November 21, 2024
Financial Assets

Banks to identify MSME stress before turning their accounts to NPA


A worker operates a machine inside a small scale manufacturing unit in Mumbai. File

A worker operates a machine inside a small scale manufacturing unit in Mumbai. File
| Photo Credit: Reuters

The Supreme Court has held that banks or creditors are required to identify the incipient stress in the account of the Micro, Small and Medium Enterprises (MSMEs), before their accounts turn into non-performing assets.

A Bench headed by Justice Bela Trivedi pronounced the recent order in a batch of appeals filed by MSMEs, represented by advocate Mathews J. Nedumpara, focusing on a notification ‘Instructions for the Framework for Revival and Rehabilitation of Micro, Small and Medium Enterprises’ issued on May 29, 2015 under Section 9 of the MSMED Act, revised by the Reserve Bank of India (RBI) in March 2016 in exercise of the powers conferred by Section 21 and 35(A) of the Banking Regulation Act.

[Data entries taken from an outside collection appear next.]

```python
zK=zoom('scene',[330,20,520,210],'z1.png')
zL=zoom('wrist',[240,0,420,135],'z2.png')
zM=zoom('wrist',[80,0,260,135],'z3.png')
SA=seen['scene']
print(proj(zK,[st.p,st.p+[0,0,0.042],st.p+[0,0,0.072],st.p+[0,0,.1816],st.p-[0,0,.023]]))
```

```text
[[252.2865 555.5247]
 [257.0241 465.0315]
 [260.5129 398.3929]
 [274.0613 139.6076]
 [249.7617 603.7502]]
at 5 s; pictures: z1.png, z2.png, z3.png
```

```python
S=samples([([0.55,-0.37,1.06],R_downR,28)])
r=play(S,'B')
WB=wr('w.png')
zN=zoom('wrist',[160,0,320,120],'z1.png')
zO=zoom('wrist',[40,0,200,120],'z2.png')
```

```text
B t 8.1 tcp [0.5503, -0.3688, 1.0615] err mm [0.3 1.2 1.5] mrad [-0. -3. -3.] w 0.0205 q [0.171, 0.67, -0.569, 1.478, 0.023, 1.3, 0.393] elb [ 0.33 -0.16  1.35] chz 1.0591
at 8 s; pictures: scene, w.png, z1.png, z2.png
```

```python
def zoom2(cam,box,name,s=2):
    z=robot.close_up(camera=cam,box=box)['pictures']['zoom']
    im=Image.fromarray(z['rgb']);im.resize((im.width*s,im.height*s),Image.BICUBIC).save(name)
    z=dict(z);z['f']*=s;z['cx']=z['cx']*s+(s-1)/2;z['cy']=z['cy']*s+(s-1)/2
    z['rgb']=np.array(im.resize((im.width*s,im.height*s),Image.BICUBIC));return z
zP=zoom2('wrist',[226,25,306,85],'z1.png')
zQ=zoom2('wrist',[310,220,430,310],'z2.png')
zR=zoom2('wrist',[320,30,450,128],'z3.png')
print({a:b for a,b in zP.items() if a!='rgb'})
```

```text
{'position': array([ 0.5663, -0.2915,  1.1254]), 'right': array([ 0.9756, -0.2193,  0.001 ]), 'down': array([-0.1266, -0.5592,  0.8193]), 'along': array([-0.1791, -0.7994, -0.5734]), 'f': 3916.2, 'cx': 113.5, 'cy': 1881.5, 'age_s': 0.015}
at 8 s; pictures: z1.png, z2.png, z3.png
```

The court held that the May 2015 notification has “statutory force binding to all Scheduled commercial banks, licensed to operate in India by the RBI”.

“The entire exercise as contained in the ‘Framework for Revival and Rehabilitation of MSMEs’ is required to be carried out by the banking companies before the accounts of MSMEs turn into non-performing asset (NPA),” the court held.

However, the Bench directed that it would also be incumbent on the part of the MSMEs concerned to produce authenticated and verifiable documents/material for substantiating its claim of being MSME before its account is classified as NPA.

“If that is not done, and once the account is classified as NPA, the banks i.e. secured creditors would be entitled to take the recourse to Chapter III of The Securitisation and Reconstruction of Financial Assets and Enforcement of Security Interest Act, 2002 (SARFAESI) Act for the enforcement of the security interest,” the two-judge Bench ordered.

The appellant MSMEs had challenged a Bombay High Court decision of January 11, which dismissed their writ petitions. The High Court had held that banks and Non-Banking Financial Companies (NBFCs) were not obliged to adopt the restructuring process as contemplated in the May 2015 notification without any specific applications for the purpose from MSMEs.

Mr. Nedumpara had argued that the banks could not have classified the loan accounts of the MSMEs as NPA without following the procedure laid down in the May 2015 notification.

“It was incumbent on the part of the banks/ NBFCs to identify incipient stress in the account… and to explore various options to resolve the stress in the account as contemplated in the May 2015 notification,” Mr. Nedumpara had argued.